Learn more about antimalware software to help protect your virtual machines:
- Microsoft Antimalware for Azure Cloud Services and Virtual Machines
- Deploying Antimalware Solutions on Azure Virtual Machines
- How to install and configure Trend Micro Deep Security as a service on a Windows VM
- How to install and configure Symantec Endpoint Protection on a Windows VM
- Security solutions in the Azure Marketplace
For even more powerful protection, consider using Windows Defender Advanced Threat Protection. With Windows Defender ATP, you get:
- Attack surface reduction
- Next generation protection
- Endpoint protection and response
- Automated investigation and remediation
- Secure score
- Advanced hunting
- Management and APIs
- Microsoft Threat Protection
Hardware security module
Improving key security can enhance encryption and authentication protections. You can simplify the management and security of your critical secrets and keys by storing them in Azure Key Vault.
Key Vault provides the option to store your keys in hardware security modules (HSMs) certified to FIPS 140-2 Level 2 standards. Your SQL Server encryption keys for backup or transparent data encryption can all be stored in Key Vault with any keys or secrets from your applications. Permissions and access to these protected items are managed through Azure Active Directory.
Virtual machine disk encryption
Azure Disk Encryption is a new capability for encrypting your Windows and Linux virtual machine disks. Azure Disk Encryption uses the industry-standard BitLocker feature of Windows and the dm-crypt feature of Linux to provide volume encryption for the OS and the data disks.
The solution is integrated with Azure Key Vault to help you control and manage the disk encryption keys and secrets in your key vault subscription. It ensures that all data in the virtual machine disks are encrypted at rest in Azure Storage.
Virtual machine backup
Azure Backup is a scalable solution that helps protect your application data with zero capital investment and minimal operating costs. Application errors can corrupt your data, and human errors can introduce bugs into your applications. With Azure Backup, your virtual machines running Windows and Linux are protected.
Azure Site Recovery
An important part of your organization's BCDR strategy is figuring out how to keep corporate workloads and apps running when planned and unplanned outages occur. Azure Site Recovery helps orchestrate replication, failover, and recovery of workloads and apps so that they're available from a secondary location if your primary location goes down.
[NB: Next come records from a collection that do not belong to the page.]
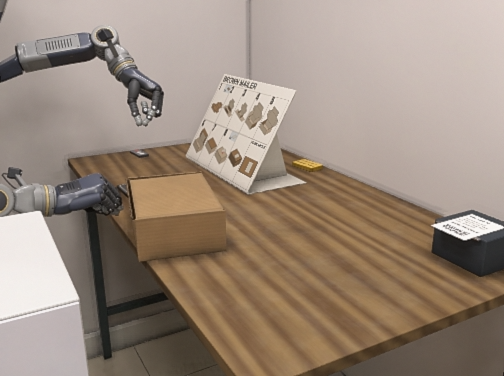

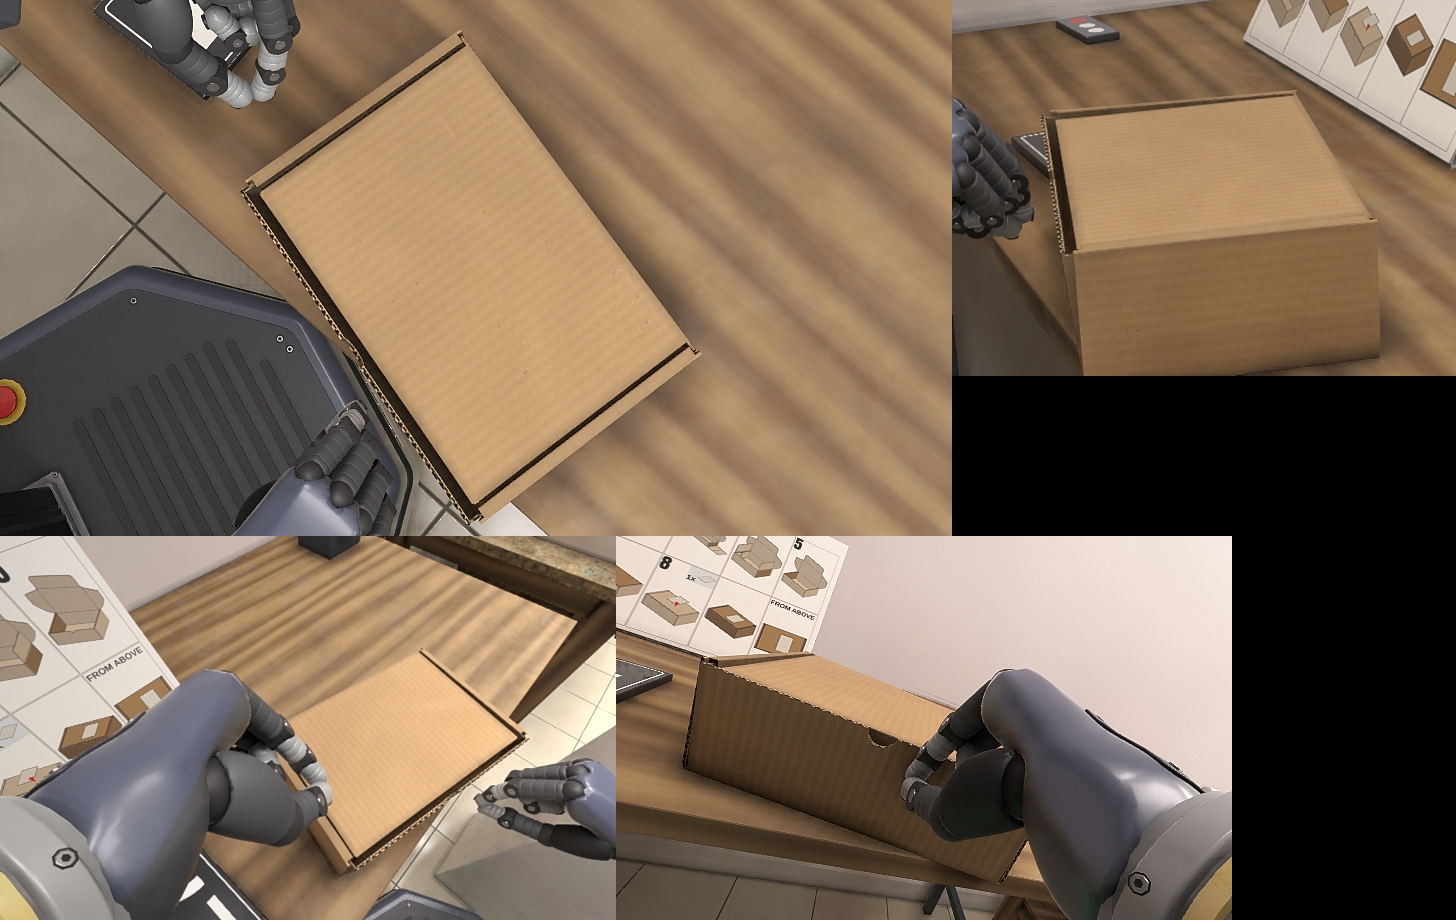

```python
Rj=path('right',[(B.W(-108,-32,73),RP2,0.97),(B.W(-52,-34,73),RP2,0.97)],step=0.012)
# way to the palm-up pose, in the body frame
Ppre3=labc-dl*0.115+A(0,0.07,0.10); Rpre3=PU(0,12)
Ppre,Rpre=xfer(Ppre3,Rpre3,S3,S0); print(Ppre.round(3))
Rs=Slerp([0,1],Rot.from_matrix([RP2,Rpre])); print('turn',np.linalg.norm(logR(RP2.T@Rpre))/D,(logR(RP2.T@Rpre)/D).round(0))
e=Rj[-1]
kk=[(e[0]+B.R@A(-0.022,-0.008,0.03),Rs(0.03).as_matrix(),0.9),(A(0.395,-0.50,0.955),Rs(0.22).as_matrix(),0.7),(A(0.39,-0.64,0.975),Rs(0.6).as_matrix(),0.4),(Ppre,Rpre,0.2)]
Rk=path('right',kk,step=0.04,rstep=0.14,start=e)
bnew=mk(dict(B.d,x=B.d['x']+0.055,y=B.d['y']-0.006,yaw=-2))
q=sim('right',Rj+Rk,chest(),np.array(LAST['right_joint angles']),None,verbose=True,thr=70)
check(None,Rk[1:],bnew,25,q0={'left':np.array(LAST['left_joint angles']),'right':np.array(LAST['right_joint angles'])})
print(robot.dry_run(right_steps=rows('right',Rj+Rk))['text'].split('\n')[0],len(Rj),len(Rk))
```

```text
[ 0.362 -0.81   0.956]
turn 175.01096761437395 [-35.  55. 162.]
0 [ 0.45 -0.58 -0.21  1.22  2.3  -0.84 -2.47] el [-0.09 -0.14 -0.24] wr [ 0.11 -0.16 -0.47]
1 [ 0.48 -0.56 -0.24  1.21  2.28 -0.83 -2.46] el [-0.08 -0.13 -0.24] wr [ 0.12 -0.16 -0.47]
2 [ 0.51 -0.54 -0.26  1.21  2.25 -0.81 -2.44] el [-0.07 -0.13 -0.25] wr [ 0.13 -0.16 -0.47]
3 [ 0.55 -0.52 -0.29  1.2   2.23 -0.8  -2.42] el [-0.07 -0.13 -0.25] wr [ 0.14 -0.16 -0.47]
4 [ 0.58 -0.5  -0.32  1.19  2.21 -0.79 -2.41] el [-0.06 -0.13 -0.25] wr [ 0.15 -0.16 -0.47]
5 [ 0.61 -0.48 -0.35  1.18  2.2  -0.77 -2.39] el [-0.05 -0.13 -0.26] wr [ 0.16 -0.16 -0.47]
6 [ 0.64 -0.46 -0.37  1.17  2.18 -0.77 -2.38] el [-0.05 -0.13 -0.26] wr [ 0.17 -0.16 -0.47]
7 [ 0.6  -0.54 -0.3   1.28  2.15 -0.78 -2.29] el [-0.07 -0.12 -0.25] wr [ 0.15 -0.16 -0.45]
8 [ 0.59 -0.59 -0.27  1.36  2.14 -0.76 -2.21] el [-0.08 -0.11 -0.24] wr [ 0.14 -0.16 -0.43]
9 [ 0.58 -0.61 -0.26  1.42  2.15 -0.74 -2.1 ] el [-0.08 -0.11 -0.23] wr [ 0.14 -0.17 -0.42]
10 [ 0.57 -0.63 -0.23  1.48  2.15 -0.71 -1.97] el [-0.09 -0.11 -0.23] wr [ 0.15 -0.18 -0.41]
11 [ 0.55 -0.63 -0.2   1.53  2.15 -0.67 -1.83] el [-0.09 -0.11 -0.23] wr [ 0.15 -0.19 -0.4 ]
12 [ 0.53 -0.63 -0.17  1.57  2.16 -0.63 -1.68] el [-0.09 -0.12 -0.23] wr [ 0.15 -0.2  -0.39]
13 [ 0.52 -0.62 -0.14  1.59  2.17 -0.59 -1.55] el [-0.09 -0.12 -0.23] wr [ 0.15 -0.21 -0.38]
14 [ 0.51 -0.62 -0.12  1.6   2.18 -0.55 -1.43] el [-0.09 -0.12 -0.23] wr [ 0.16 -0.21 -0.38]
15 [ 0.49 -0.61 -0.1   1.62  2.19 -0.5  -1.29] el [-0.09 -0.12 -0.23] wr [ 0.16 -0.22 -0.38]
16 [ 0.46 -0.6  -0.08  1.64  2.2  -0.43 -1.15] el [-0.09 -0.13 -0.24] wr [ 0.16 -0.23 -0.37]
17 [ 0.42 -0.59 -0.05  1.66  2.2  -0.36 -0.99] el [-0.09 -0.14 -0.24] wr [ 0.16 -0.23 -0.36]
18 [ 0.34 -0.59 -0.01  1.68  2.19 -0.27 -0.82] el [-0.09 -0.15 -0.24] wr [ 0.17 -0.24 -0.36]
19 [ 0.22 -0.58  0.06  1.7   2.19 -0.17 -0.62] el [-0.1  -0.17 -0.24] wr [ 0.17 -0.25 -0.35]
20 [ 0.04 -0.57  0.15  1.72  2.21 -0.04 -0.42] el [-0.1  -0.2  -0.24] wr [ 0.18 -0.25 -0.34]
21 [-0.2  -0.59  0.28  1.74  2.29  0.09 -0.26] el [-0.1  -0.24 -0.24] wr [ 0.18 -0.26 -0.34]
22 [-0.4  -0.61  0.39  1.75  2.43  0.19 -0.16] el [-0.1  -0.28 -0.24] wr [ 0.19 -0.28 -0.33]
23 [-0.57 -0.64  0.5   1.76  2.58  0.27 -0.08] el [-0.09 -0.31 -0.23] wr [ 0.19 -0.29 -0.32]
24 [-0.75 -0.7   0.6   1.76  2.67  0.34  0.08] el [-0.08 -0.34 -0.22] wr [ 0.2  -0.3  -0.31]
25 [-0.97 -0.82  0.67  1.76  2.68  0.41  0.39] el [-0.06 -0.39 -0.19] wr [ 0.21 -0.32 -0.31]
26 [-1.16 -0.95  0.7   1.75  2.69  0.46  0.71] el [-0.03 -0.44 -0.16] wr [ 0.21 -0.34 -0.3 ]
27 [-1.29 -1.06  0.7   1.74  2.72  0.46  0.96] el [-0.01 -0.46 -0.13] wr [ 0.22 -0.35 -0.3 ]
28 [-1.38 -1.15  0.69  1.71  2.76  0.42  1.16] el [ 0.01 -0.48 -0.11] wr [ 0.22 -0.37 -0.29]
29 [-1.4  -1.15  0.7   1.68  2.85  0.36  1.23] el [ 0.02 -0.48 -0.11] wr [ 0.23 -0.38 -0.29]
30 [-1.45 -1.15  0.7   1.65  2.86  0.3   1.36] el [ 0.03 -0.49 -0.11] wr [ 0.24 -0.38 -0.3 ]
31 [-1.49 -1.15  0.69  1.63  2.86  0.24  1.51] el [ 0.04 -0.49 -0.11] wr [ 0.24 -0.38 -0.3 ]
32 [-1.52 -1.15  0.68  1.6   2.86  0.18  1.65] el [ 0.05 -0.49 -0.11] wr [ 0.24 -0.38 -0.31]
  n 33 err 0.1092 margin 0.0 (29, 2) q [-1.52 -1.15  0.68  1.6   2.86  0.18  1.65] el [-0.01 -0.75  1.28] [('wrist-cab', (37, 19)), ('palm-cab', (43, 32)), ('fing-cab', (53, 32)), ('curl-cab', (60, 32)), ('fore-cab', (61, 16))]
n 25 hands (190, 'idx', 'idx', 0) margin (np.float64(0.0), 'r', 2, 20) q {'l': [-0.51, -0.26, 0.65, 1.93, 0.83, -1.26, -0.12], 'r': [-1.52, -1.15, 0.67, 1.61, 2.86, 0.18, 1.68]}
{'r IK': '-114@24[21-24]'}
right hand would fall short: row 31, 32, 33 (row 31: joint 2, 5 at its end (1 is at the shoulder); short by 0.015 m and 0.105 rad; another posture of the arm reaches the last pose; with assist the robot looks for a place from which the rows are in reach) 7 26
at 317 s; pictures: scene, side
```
- Simplifies your BCDR strategy: Site Recovery makes it easy to handle replication, failover, and recovery of multiple business workloads and apps from a single location. Site Recovery orchestrates replication and failover but doesn't intercept your application data or have any information about it.
- Provides flexible replication: By using Site Recovery, you can replicate workloads running on Hyper-V virtual machines, VMware virtual machines, and Windows/Linux physical servers.
- Supports failover and recovery: Site Recovery provides test failovers to support disaster recovery drills without affecting production environments. You can also run planned failovers with a zero-data loss for expected outages, or unplanned failovers with minimal data loss (depending on replication frequency) for unexpected disasters. After failover, you can fail back to your primary sites. Site Recovery provides recovery plans that can include scripts and Azure automation workbooks so that you can customize failover and recovery of multi-tier applications.
- Eliminates secondary datacenters: You can replicate to a secondary on-premises site, or to Azure. Using Azure as a destination for disaster recovery eliminates the cost and complexity of maintaining a secondary site. Replicated data is stored in Azure Storage.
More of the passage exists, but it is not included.